Air-fuel ratio control of lean-burn SI engines using the LPV-based fuzzy technique

Control of air-fuel ratio (AFR) plays a key role in the minimisation of the carbon dioxide and harmful pollutant emissions and maximisation of fuel economy. An inherent time-varying delay existing in lean-burn spark ignition (SI) engines is a major challenge for the AFR control. Herein an unstable internal dynamics with a parameter dependent system caused by time delay is established to represent a dominating feature of AFR. The proposed control scheme, LPV-based fuzzy control technique, combines the features of LPV and fuzzy control to deal with the unstable internal dynamics of an AFR system with external disturbances and a high level of uncertainty in system parameters.

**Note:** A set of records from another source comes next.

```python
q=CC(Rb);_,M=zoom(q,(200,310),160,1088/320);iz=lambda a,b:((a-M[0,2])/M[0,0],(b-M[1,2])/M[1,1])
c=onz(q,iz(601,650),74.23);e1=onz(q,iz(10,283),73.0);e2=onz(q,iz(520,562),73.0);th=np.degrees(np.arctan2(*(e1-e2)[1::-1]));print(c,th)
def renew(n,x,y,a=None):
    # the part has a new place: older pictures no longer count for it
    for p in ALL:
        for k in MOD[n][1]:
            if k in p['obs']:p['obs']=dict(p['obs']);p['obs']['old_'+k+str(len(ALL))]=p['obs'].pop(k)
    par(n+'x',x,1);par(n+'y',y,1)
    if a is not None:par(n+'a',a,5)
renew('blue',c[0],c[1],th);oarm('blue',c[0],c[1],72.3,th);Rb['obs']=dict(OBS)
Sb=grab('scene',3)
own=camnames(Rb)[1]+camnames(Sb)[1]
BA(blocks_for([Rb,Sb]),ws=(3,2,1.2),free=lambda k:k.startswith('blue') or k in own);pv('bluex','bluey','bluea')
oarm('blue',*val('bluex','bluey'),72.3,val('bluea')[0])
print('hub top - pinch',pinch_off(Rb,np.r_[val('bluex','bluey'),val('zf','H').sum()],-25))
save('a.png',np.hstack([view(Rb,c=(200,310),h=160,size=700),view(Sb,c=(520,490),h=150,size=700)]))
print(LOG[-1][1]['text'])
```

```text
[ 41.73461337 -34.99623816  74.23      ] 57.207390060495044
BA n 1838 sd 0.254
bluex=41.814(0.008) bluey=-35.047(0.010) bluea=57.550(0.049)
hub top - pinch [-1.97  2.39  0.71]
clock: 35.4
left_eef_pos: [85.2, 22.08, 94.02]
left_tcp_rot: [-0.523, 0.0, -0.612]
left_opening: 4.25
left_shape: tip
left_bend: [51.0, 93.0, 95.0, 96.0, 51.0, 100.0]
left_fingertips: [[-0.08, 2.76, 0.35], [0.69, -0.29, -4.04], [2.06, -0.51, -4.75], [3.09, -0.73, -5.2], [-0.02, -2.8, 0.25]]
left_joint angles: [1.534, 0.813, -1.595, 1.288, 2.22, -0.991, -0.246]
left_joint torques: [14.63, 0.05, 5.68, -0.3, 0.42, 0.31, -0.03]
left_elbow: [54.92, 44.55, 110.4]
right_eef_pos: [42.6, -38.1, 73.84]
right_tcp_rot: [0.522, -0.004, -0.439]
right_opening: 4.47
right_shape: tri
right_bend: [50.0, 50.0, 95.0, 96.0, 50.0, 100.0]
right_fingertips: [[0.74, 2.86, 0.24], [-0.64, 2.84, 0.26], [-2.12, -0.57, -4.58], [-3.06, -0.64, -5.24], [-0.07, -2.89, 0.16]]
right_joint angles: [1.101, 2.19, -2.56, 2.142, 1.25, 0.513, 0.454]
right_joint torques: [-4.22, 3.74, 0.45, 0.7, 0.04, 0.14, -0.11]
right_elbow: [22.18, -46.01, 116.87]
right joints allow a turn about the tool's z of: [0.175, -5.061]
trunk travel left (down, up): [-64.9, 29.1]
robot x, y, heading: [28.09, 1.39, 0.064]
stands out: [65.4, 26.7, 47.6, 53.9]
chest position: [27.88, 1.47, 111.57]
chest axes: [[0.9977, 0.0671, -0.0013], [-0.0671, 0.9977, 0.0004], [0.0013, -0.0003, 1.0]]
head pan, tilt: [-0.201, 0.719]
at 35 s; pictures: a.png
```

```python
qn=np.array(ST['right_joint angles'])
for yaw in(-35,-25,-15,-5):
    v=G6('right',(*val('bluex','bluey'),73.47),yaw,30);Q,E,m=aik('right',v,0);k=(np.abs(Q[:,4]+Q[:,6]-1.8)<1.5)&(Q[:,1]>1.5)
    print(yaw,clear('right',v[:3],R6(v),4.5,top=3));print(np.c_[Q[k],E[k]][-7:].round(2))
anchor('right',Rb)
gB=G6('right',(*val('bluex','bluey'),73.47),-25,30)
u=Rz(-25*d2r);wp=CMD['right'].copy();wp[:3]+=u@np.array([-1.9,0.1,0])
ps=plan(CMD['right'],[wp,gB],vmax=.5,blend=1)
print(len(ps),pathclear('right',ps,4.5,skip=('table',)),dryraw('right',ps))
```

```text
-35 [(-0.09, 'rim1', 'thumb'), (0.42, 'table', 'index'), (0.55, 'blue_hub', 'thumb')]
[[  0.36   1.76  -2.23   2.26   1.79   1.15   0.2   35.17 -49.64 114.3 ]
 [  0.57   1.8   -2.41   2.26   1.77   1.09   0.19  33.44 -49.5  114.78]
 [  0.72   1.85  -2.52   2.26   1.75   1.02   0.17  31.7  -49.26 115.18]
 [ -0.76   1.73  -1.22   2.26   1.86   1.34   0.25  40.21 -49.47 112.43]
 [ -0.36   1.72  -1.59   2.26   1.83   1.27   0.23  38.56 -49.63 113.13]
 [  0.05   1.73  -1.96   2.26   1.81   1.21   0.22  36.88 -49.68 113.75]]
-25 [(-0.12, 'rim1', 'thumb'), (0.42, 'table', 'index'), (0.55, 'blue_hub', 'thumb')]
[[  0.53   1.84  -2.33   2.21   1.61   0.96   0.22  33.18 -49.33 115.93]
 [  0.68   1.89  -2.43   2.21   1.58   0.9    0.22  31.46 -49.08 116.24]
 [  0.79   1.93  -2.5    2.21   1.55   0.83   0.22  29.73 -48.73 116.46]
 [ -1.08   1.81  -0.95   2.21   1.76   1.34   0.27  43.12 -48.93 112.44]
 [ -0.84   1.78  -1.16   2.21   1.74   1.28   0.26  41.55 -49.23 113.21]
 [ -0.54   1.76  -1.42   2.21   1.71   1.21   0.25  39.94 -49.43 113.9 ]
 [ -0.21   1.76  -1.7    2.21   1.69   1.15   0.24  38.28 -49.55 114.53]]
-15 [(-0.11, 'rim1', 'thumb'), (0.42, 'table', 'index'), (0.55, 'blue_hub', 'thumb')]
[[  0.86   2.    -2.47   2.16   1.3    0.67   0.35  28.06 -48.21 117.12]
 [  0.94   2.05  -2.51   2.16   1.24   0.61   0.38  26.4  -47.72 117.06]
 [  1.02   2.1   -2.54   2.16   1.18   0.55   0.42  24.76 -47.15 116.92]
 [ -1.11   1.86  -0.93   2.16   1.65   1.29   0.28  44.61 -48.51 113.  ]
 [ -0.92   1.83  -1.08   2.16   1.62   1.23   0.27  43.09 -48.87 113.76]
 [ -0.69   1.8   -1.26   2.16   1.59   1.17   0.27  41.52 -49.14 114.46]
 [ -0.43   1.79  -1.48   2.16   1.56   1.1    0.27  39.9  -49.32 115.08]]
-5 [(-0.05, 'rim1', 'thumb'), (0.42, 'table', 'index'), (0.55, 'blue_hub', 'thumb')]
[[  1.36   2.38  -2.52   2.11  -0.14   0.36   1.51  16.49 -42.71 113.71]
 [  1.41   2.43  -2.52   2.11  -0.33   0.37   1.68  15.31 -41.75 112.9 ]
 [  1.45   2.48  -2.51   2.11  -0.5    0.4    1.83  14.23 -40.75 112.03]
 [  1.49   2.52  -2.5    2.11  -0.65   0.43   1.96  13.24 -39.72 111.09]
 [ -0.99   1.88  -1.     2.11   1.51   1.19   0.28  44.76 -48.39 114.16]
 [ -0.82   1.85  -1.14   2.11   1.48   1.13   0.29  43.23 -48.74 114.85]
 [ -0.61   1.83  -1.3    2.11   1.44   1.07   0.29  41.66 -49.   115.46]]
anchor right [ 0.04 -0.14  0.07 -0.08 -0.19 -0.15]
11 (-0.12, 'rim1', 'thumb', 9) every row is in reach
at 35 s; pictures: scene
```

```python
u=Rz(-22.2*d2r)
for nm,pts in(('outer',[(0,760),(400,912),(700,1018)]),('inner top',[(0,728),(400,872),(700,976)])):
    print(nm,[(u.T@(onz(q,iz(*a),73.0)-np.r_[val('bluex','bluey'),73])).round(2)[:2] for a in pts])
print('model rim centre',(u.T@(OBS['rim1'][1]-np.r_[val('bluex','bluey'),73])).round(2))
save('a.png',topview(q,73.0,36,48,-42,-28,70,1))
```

Based on the desired error dynamics, an LPV dynamic error consisting of the unstable state and the AFR tracking error is determined. Subsequently, the proposed fuzzy control algorithm through a look-up table is used to stabilise the LPV dynamic error. Then, the tracking error moves along the desired error dynamics towards zero. The system stability is assured via Lyapunov stability criteria. Finally, the simulation results demonstrate the effectiveness and robustness of the proposed control scheme under different operating conditions. Also, compared with the baseline controller, i.e. proportional-integral controller with Smith predictor, demonstrates its superiority.